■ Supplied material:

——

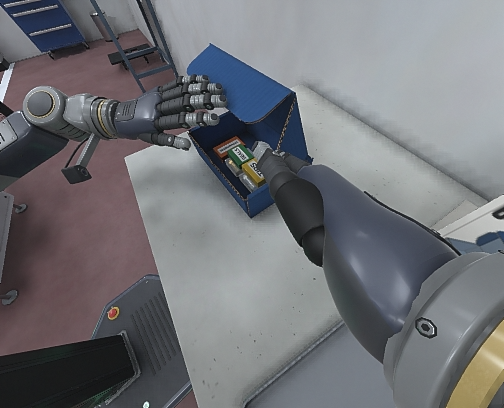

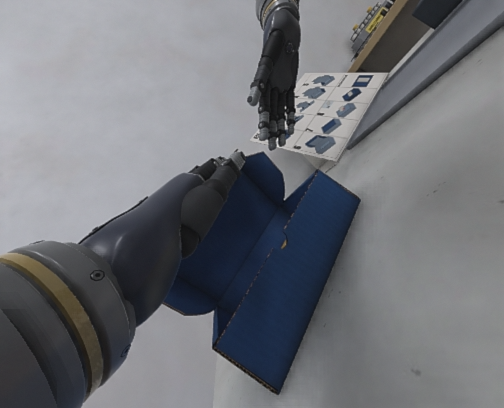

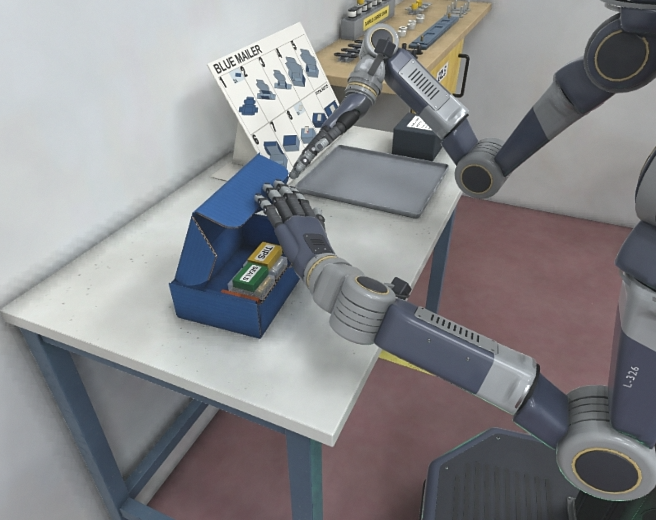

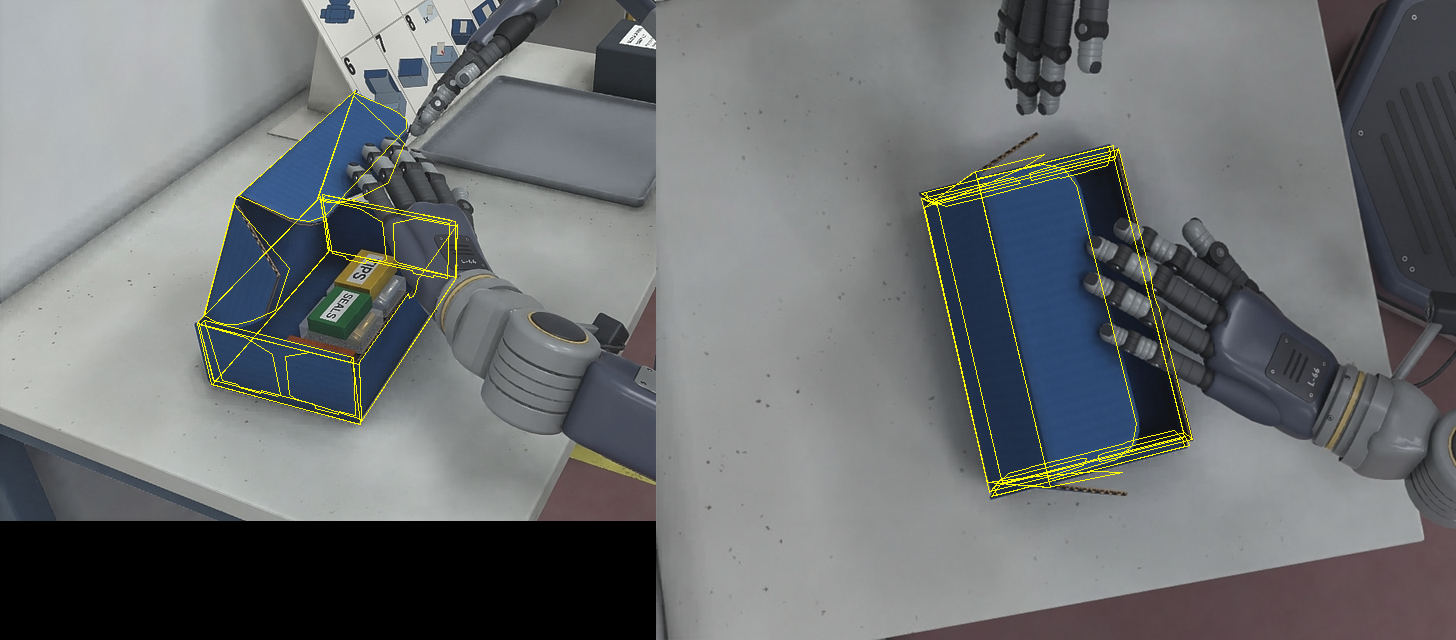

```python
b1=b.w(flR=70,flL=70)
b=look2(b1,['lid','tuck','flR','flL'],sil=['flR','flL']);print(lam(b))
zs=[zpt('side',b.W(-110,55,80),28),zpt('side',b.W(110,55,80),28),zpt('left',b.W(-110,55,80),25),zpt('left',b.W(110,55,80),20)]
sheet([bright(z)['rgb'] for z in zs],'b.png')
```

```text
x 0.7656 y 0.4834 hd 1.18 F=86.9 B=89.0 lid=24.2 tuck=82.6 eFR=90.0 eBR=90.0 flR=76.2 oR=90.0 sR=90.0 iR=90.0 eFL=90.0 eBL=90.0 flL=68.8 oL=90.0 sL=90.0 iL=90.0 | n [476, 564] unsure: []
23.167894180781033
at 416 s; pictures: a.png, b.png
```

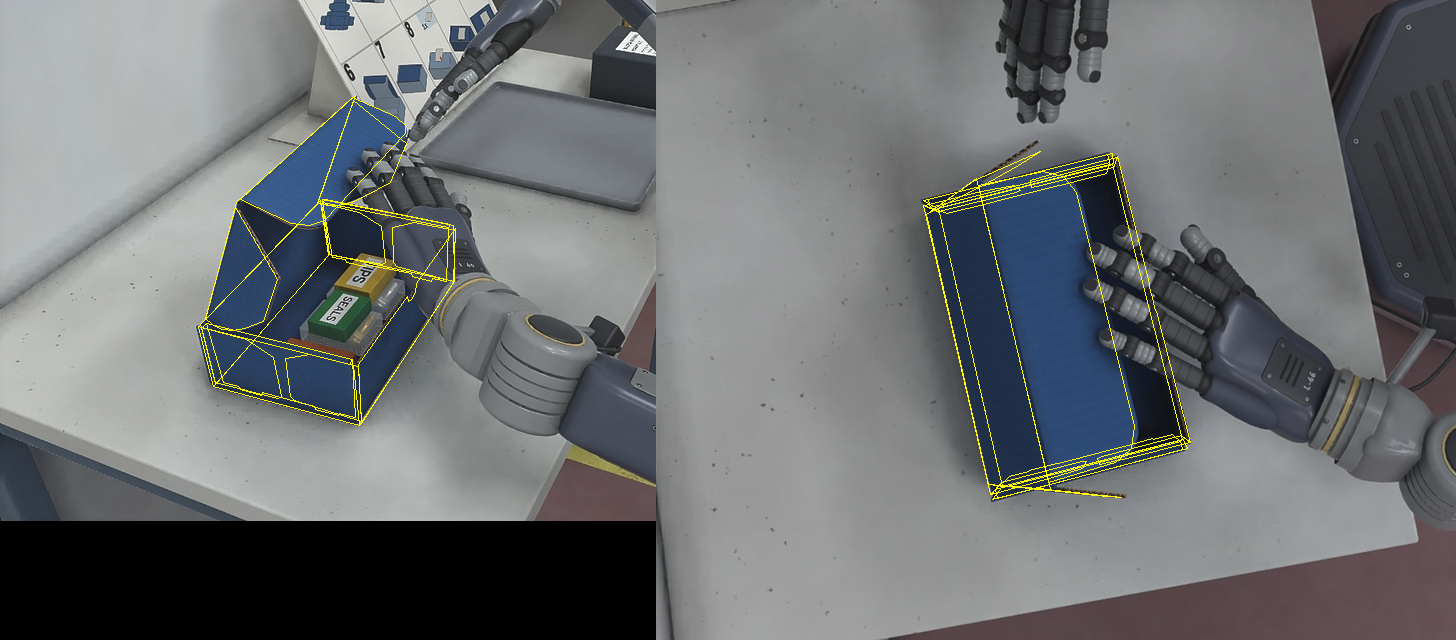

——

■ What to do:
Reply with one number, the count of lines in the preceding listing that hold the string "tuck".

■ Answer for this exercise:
2